As expected, a history of anxiety and depression largely contributed to the “psychological” dimension. Relationships with employers and co-workers, categorized as professional factors, also contributed to this dimension. Indeed, these variables could reflect more general behavioral attitudes with others than specific work-related attitudes.
The “health-related” dimension was the least important in this sample. This dimension concerned previously identified medical risk factors such as pain intensity or presence of sciatica at the onset of the current episode of low back pain, initial limitation of ADL, history of recurrent low back pain, absence from work due to low back pain before the current episode and history of lumbar spine surgery.
For the nonworking patients, multiple correspondence analysis revealed that general practitioners’ poor opinion of their patients’ general health status represents a dimension by itself. Poor general health status has already been reported as a risk factor of severity in several pathologic situations, but this is the first report to describe the contribution of this risk factor in terms of other risk factors. As was observed for working patients, for nonworking patients, the second and third dimensions were the “psychological” and “health-related” dimensions, with history of anxiety and depression largely contributing to the “psychological” dimension.”

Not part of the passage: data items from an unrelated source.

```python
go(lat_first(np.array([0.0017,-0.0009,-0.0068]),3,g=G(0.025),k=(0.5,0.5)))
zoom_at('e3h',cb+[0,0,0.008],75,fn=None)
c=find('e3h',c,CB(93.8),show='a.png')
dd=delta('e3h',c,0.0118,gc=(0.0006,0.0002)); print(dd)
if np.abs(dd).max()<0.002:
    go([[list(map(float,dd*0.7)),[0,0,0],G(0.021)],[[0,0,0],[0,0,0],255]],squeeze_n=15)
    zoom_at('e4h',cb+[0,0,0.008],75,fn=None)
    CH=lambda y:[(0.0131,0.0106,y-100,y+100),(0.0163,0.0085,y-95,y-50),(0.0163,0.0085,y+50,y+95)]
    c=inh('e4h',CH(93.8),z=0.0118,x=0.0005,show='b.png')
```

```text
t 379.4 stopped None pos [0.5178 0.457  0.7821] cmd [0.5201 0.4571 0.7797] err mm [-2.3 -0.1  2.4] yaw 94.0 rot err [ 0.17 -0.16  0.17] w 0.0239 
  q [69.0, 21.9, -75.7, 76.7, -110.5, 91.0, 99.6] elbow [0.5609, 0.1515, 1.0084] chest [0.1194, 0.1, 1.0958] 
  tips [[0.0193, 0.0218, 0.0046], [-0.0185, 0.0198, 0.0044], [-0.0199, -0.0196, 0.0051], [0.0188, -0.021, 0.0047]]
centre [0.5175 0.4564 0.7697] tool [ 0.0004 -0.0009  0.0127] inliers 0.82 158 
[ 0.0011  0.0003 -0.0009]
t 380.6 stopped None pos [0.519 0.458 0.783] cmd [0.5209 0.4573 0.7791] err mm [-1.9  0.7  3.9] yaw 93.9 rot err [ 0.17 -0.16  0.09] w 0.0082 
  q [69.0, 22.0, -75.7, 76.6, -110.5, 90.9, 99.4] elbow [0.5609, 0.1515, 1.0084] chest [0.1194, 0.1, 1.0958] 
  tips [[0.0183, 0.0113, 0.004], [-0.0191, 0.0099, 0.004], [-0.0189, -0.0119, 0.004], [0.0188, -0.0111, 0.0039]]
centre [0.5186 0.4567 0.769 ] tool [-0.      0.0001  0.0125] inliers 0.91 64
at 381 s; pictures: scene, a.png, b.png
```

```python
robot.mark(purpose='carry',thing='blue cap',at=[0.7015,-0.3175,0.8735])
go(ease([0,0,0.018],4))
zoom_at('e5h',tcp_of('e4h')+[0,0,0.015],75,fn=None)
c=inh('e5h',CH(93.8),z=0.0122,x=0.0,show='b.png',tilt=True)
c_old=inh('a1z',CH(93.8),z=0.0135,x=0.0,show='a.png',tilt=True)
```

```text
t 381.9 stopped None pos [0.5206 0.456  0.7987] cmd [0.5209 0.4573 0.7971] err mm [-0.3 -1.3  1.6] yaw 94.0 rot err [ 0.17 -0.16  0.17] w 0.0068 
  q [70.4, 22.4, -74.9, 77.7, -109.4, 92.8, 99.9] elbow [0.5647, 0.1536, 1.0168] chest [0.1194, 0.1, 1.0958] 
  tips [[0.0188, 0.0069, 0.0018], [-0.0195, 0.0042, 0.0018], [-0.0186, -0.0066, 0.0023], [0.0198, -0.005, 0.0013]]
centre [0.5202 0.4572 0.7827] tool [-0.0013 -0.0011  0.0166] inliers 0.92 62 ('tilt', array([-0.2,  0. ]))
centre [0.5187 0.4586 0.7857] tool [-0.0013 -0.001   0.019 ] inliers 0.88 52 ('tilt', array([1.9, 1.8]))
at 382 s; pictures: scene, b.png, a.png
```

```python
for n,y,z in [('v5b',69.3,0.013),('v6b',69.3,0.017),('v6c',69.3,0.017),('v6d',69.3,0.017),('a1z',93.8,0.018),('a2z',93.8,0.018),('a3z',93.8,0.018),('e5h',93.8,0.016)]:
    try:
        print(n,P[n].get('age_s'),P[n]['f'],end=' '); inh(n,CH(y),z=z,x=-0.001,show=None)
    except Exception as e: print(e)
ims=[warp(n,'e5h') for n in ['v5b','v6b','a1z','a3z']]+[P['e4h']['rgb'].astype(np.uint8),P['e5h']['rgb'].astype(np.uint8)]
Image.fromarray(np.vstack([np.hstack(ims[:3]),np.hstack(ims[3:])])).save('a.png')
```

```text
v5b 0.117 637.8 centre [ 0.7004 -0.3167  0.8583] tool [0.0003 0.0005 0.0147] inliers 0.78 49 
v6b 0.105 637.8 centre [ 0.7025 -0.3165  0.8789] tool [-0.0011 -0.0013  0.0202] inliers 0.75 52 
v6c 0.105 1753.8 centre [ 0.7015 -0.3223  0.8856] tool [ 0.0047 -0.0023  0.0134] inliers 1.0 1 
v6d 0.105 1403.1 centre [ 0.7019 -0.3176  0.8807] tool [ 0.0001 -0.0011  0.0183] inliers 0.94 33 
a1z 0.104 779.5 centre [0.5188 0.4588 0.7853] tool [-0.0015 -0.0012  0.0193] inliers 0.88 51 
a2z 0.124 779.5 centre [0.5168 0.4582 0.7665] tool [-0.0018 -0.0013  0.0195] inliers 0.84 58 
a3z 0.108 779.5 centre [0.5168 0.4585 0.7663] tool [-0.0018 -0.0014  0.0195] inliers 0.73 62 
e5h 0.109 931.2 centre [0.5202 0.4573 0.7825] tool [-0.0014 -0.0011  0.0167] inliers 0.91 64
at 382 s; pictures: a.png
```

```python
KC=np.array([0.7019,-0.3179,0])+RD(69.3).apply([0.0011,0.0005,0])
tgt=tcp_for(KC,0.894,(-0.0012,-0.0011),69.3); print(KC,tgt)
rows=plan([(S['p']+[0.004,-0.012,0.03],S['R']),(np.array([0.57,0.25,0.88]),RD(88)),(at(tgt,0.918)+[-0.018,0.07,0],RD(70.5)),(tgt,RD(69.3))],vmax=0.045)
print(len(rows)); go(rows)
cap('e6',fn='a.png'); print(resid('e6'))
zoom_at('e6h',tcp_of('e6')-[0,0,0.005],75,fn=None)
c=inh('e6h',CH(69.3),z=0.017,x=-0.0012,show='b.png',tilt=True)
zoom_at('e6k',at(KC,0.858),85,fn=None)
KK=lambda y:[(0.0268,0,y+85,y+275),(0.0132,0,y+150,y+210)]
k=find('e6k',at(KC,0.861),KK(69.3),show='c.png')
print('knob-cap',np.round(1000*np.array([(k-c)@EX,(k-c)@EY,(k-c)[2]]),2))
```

The results shed light on the interrelation and respective contribution of several previously identified risk factors for chronic low back pain. They suggest that risk factors representing a “work-related” dimension are the most important risk factors for chronic low back pain in the working population. Among these factors, patients’ job satisfaction and job recognition largely contribute to this dimension and must be considered in prospective studies. Such feelings about professional conditions in low back pain patients should be systematically recorded and taken into account by professionals. As previously recommended by the European guidelines for the management of low back pain, educational and behavioral therapy programs on these topics should be proposed and evaluated in chronic low back pain.